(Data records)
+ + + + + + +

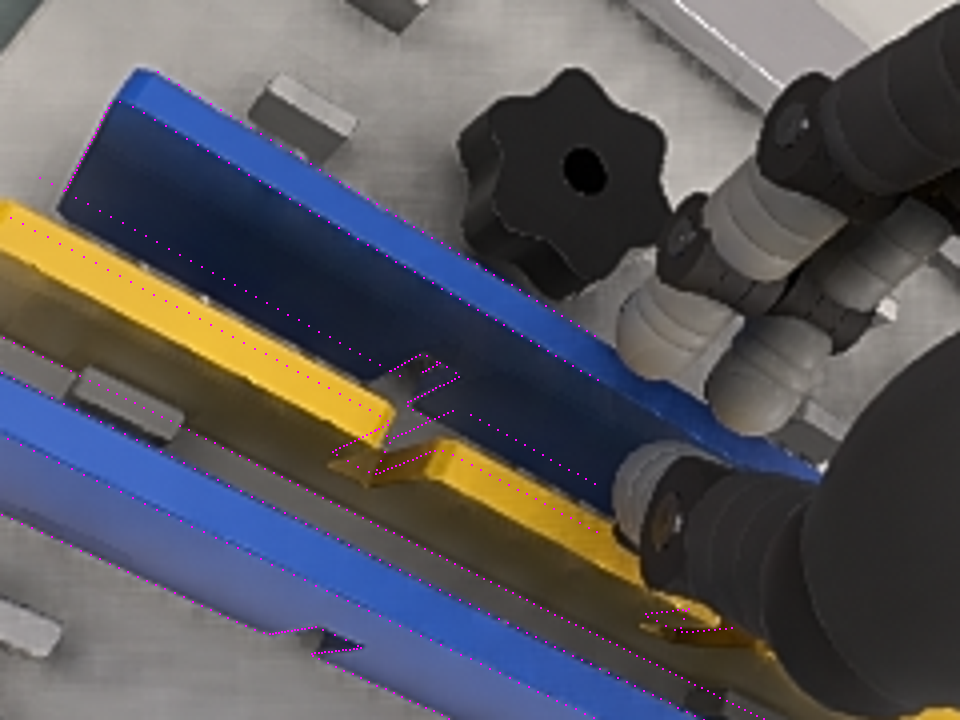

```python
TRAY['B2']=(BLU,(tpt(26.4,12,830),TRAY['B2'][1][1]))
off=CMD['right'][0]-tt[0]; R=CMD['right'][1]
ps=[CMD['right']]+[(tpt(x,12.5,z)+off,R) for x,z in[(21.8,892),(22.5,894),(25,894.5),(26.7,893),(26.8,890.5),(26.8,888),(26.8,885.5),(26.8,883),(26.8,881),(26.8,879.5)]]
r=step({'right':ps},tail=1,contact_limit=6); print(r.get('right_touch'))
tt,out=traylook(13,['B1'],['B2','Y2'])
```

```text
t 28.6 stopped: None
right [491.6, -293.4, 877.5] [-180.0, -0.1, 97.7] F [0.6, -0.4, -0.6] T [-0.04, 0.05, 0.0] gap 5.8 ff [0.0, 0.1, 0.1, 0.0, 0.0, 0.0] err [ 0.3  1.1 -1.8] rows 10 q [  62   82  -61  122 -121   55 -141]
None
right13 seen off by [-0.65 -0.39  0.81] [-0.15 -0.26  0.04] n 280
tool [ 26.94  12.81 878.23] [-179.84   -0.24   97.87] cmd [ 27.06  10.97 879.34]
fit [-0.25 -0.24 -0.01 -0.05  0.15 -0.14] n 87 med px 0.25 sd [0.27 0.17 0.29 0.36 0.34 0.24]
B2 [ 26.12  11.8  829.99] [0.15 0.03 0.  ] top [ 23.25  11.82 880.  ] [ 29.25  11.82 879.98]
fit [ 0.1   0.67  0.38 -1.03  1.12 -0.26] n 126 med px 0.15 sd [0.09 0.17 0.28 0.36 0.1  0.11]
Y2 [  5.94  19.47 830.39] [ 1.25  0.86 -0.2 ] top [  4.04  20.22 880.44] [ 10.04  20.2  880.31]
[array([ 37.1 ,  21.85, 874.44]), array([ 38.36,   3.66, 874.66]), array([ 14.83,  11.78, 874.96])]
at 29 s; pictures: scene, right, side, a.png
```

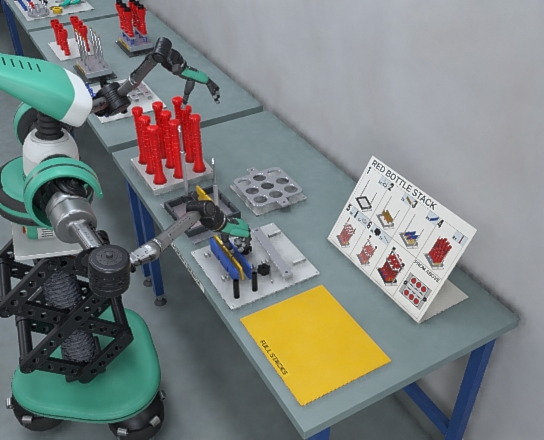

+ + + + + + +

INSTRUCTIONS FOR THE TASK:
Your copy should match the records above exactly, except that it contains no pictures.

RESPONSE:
```python
TRAY['B2']=(BLU,(tpt(26.4,12,830),TRAY['B2'][1][1]))
off=CMD['right'][0]-tt[0]; R=CMD['right'][1]
ps=[CMD['right']]+[(tpt(x,12.5,z)+off,R) for x,z in[(21.8,892),(22.5,894),(25,894.5),(26.7,893),(26.8,890.5),(26.8,888),(26.8,885.5),(26.8,883),(26.8,881),(26.8,879.5)]]
r=step({'right':ps},tail=1,contact_limit=6); print(r.get('right_touch'))
tt,out=traylook(13,['B1'],['B2','Y2'])
```

```text
t 28.6 stopped: None
right [491.6, -293.4, 877.5] [-180.0, -0.1, 97.7] F [0.6, -0.4, -0.6] T [-0.04, 0.05, 0.0] gap 5.8 ff [0.0, 0.1, 0.1, 0.0, 0.0, 0.0] err [ 0.3  1.1 -1.8] rows 10 q [  62   82  -61  122 -121   55 -141]
None
right13 seen off by [-0.65 -0.39  0.81] [-0.15 -0.26  0.04] n 280
tool [ 26.94  12.81 878.23] [-179.84   -0.24   97.87] cmd [ 27.06  10.97 879.34]
fit [-0.25 -0.24 -0.01 -0.05  0.15 -0.14] n 87 med px 0.25 sd [0.27 0.17 0.29 0.36 0.34 0.24]
B2 [ 26.12  11.8  829.99] [0.15 0.03 0.  ] top [ 23.25  11.82 880.  ] [ 29.25  11.82 879.98]
fit [ 0.1   0.67  0.38 -1.03  1.12 -0.26] n 126 med px 0.15 sd [0.09 0.17 0.28 0.36 0.1  0.11]
Y2 [  5.94  19.47 830.39] [ 1.25  0.86 -0.2 ] top [  4.04  20.22 880.44] [ 10.04  20.2  880.31]
[array([ 37.1 ,  21.85, 874.44]), array([ 38.36,   3.66, 874.66]), array([ 14.83,  11.78, 874.96])]
at 29 s; pictures: scene, right, side, a.png
```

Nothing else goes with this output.